Albert Collins and Johnny Copeland were longtime associates, going back to the days when Collins took a teenaged Copeland under his wing and taught him a few licks on his guitar. Many years later, a young teenager in Tacoma, Robert Cray, was blown away by the musical act at his high school graduation dance, who was none other than Albert Collins. As he had done with Copeland years before, Collins took young Cray under his wing and taught him some nasty Texas Blues guitar.
By the mid '80s, Collins was one of the most visible bluesmen this side of B. B. King, having recorded five scorching albums for Alligator (including THE Albert Collins album, Ice Pickin’) and appeared at Live Aid. At the same time, Copeland had recorded four powerful albums for Rounder, including the essentials Copeland Special and Texas Twister (which featured Stevie Ray Vaughan on a couple of tracks).
During this time, Alligator Records, Collins’ label, decided to team up Collins and Copeland, along with Gatemouth Brown on an album. When Brown was unable to join them due to scheduling conflicts, Cray was brought in. During this same time, Robert Cray had nearly equaled both Collins’ and Copeland’s fame, coming off two impressive releases on the Hightone label, Bad Influence and False Accusations.
The final product of the union was Showdown!

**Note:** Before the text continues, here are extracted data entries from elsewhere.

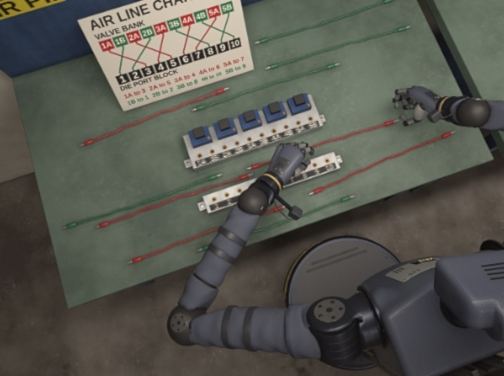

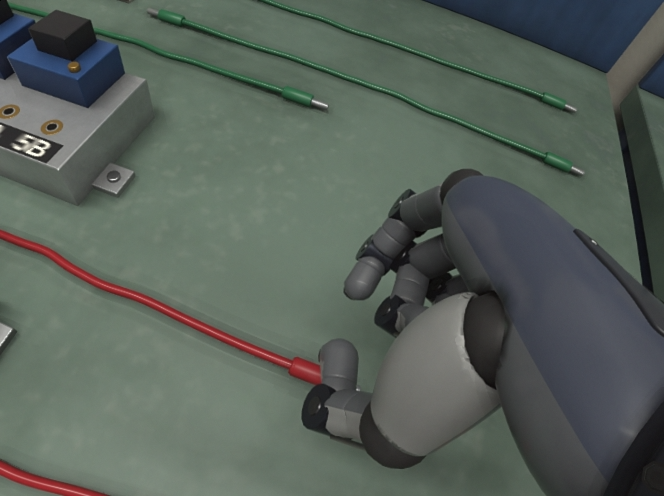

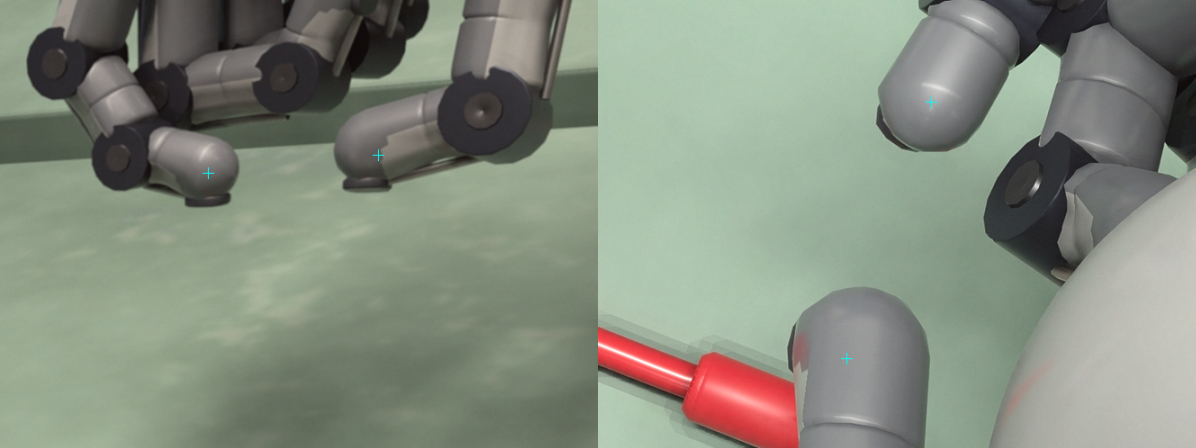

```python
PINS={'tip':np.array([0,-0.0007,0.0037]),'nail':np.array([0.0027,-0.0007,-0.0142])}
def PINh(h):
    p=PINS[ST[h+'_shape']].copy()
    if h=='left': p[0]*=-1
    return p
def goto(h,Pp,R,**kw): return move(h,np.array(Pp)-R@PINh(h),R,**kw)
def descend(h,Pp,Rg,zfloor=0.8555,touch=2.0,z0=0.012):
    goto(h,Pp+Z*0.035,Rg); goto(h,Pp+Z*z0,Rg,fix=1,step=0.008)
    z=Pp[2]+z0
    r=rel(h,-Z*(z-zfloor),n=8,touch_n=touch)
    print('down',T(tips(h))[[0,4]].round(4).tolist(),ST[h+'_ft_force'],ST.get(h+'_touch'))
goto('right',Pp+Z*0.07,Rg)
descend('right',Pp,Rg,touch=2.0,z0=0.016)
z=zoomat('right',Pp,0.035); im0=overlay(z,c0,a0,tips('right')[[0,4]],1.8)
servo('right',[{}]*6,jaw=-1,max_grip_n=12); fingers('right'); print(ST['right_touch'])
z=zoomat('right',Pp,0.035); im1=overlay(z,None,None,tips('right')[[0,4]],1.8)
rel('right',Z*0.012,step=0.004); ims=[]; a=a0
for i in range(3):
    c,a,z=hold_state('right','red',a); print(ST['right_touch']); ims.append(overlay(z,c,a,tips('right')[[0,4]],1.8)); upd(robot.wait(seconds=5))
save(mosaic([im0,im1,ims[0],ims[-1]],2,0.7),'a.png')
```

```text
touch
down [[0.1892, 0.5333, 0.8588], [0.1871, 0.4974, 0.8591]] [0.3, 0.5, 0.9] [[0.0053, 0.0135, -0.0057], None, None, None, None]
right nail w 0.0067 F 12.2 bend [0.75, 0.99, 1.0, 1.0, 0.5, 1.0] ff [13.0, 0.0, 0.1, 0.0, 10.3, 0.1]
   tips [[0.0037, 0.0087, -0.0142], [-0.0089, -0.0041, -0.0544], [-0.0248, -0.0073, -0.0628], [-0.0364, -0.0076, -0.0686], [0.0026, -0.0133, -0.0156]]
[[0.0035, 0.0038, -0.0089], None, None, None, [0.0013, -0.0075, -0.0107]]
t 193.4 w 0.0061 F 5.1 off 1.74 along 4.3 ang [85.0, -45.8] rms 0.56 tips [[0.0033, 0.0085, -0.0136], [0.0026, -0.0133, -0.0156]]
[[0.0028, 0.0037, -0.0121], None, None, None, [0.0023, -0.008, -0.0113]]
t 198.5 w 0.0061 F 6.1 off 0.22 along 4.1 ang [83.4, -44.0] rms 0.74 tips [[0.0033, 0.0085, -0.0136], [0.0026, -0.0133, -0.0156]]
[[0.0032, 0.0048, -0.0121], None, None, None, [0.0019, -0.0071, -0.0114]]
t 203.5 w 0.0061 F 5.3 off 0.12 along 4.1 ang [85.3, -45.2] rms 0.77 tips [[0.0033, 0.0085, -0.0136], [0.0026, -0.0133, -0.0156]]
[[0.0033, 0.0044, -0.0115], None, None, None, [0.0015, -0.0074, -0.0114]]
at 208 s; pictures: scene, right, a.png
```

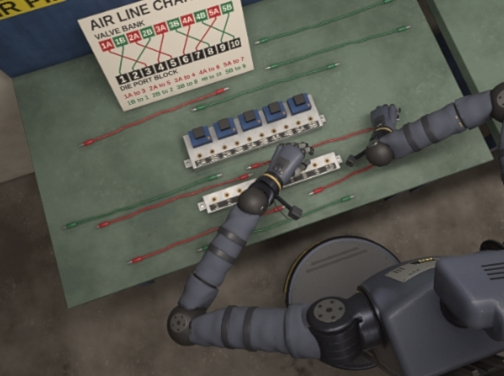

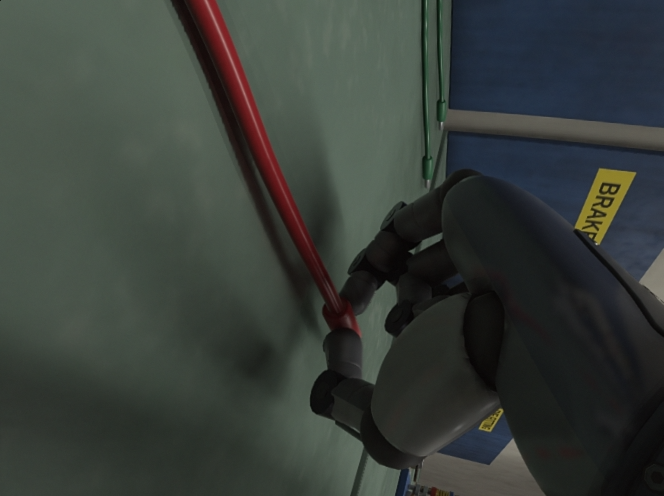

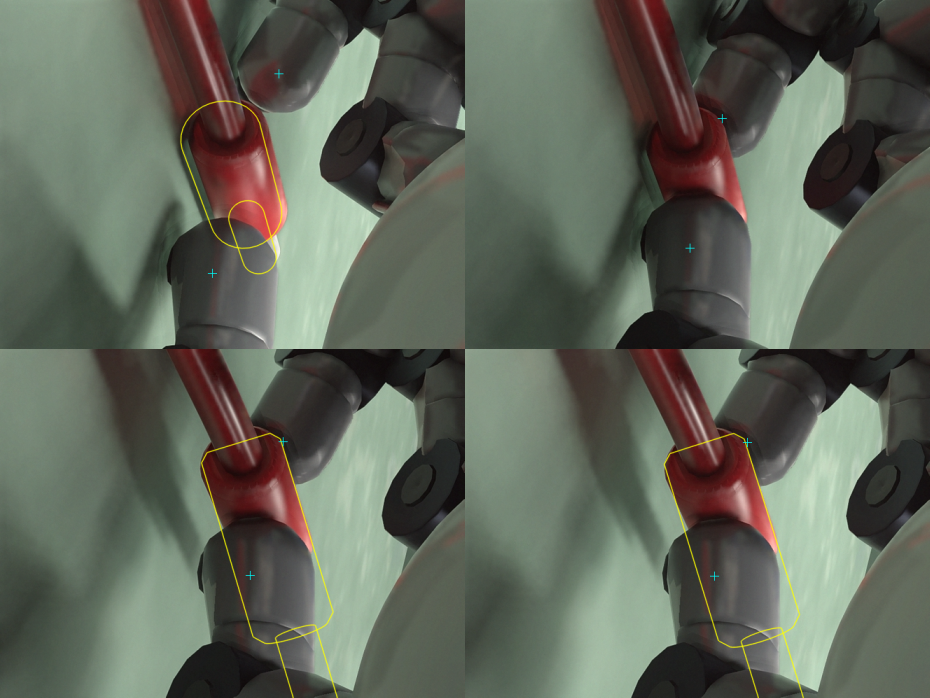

To put it simply, this is as perfect a blues album as there is. The vocals and guitar solos are split evenly, with Collins appearing on all nine tracks, sharing four with Copeland, three with Cray, and appearing with both on the opening track, a splendid cover of “T-Bone Shuffle” and the closer, Ray Charles’ “Blackjack,” which features some outstanding solo fretwork by all three.
On his four tracks, Copeland displays all-out intensity on guitar and with his feral vocals. He never sounded better on tracks like “Lion’s Den,” “Bring Your Fine Self Home,” and the Hop Wilson tribute, “Black Cat Bone.”
Cray’s contributions are a bit more restrained, including a nifty cover of Muddy Waters’ “She’s Into Something,” but his fervent vocal on “The Dream” is chill bump-inducing.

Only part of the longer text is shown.